Önce kendi problemlerimizi çözmek gerek. Eleştirmeyi, muhalefet etmeyi, suçlamayı, sesimizi yükseltmeyi, neden diye sormayı, o kadar çok benimsiyoruz ki, bilip bilmediğimiz, haberdar olup olmadığımız, o kadar önemli değil. Yeter ki biz konuşma hakkımızı yitirmeyelim. Yeter ki bizi korkutacak bir engelimiz olmasın. Son cümle mühim. Çünkü biz aynı zamanda korkak bir toplum halini aldık gidiyoruz. Korkularımızın en büyüğü ise elimizi taşın altına sokma korkusu. Eleştirmekten çok daha zor ve korkutucu olan “sende destek ol, elinden geleni yap” tekliflerine karşı kulaklarımız tıkalı.

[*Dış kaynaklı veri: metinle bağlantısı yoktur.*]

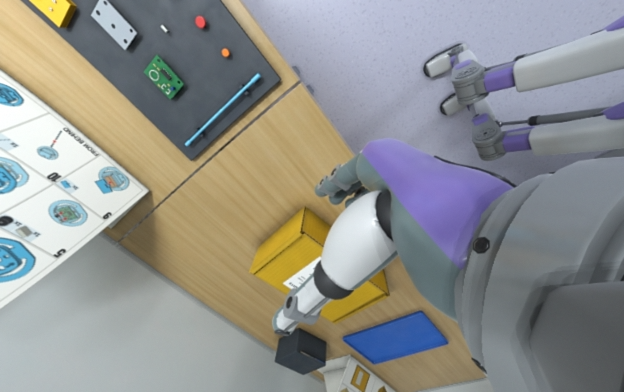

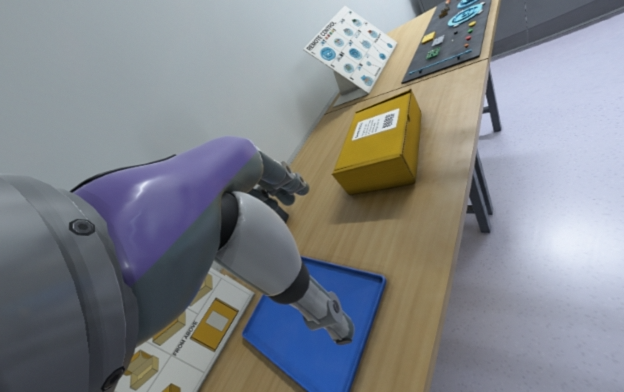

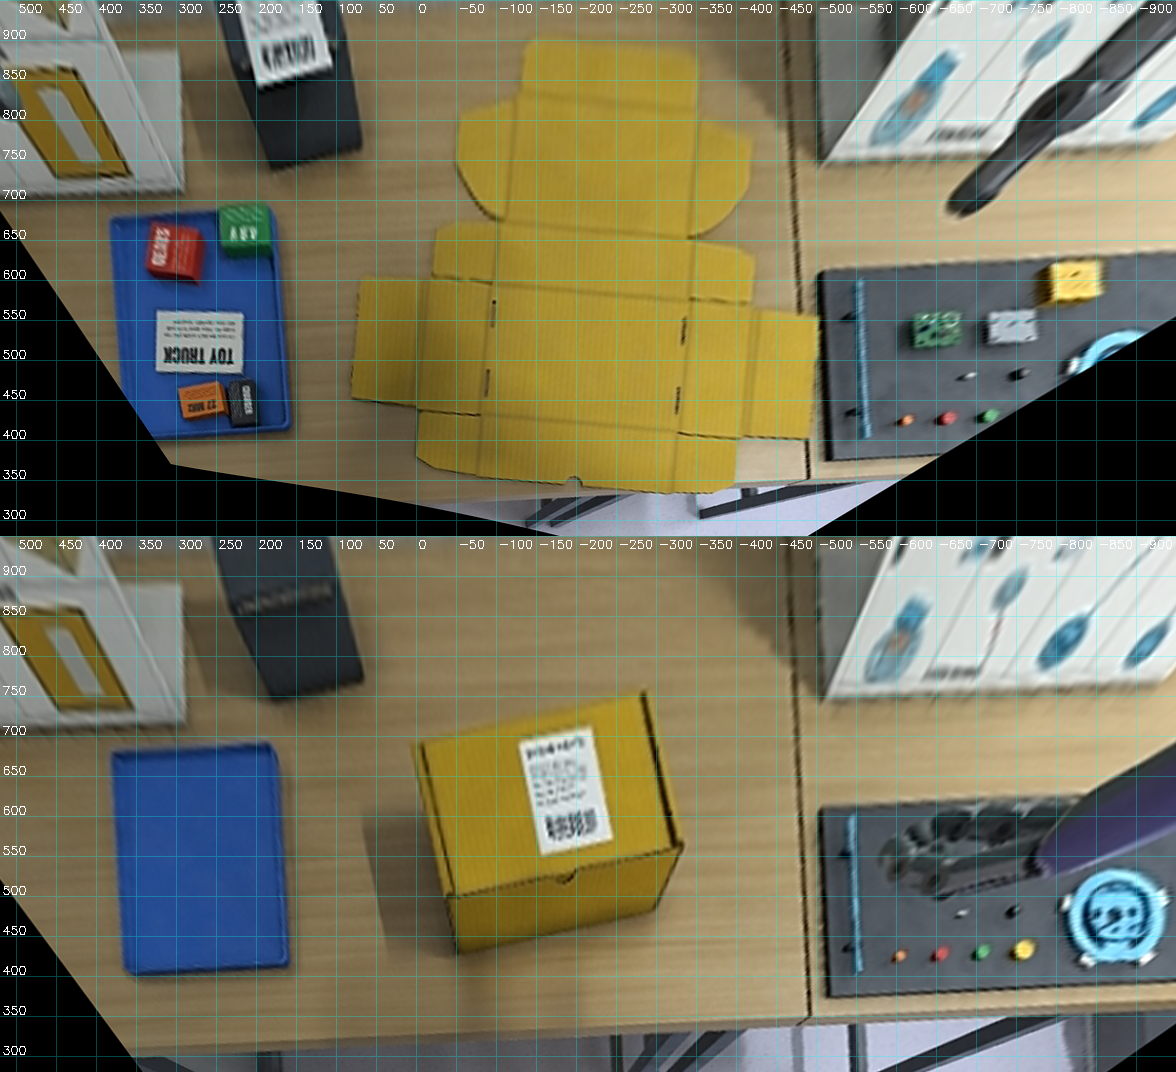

Mesele eğitim, mesele ahlaklı olmak, mesele bireysel gelişimi sağlamak. Toplum genelinde adaletsizlikten dem vuran, büyük menfaatleri uğruna adaletsizlik yapıldığını haykıran üniversite gençliğine “Kopya çekiyor musun?” sorusuna karşılık alınan cevap sırıtan suratlar olunca, sormak yerinde oluyor. “ Birkaç puan düşük not alma menfaatine karşı bu ahlak dışı davranışı sergilemekten çekinmezken, nasıl oluyor da senin notundan çok daha değerli olan menfaatler uğruna “ahlâksızlık” yapanları eleştirebiliyorsun?” Eleştirmek diyorum ancak hepimizin malumu eleştirinin dozunu dahi ayarlayamayan bir toplumuz biz..
Eleştirmek faydasız, hakaret etmeliyiz. !!
Ne kadar ucuz bir örnek oldu bu? Ders notu ile kıyaslanacak şeymidir devletin tepesindeki menfaat kavgaları? Haklısınız, ancak unutmayın, bugün o menfaat kavgalarını yapanlar , bir zamanalar aynı sıralarda ya ahlâklı davranmaya çalışıyor, yada ahlâksızlık yapıyorlardı. Ve o günlerin alışkanlıklarını bugünlerde bizlere yansıyor.
Hiçbir yöneticinin tek başına sorumlu olmadığı gerçeğinin farkına varmak, ancak onlarca yıl öncesine dönerek mümkündür. Bugünün zorbaları, adaletsizleri, cahilleri, sanatkarları, yazarları, entellektüelleri, fikir adamları .. .. .. Evet bunların hepsi onlarca yıl önce yetiştiler. Onlarca yılın birikimi ile bugünleri bize yaşatma hakkına sahip oldular!!
Derler ki, Güneş’ten bilmem ne kadar zaman önce çıkan ışınlar bugün dünyamızı aydınlatıyor.* Evet bundan onlarca yıl önceki toplum bugünlerin mes’ulü. Dolayısıyla artık farkına varmak lazımdır ki, değişimin bir günde, bir yılda, on yılda olması mümkün olacak gibi görünmüyor. Birgün mutlaka “kaliteli” toplum olalım istiyorsak, bugün elimizi taşın altına koymamız gerekir. Kimse sizden yeni bir devlet kurmanızı istemiyor, sadece kendinizi yeniden kurun, kendinizi iyiliğe, güzelliğe, ahlâka ve gelişime programlayın.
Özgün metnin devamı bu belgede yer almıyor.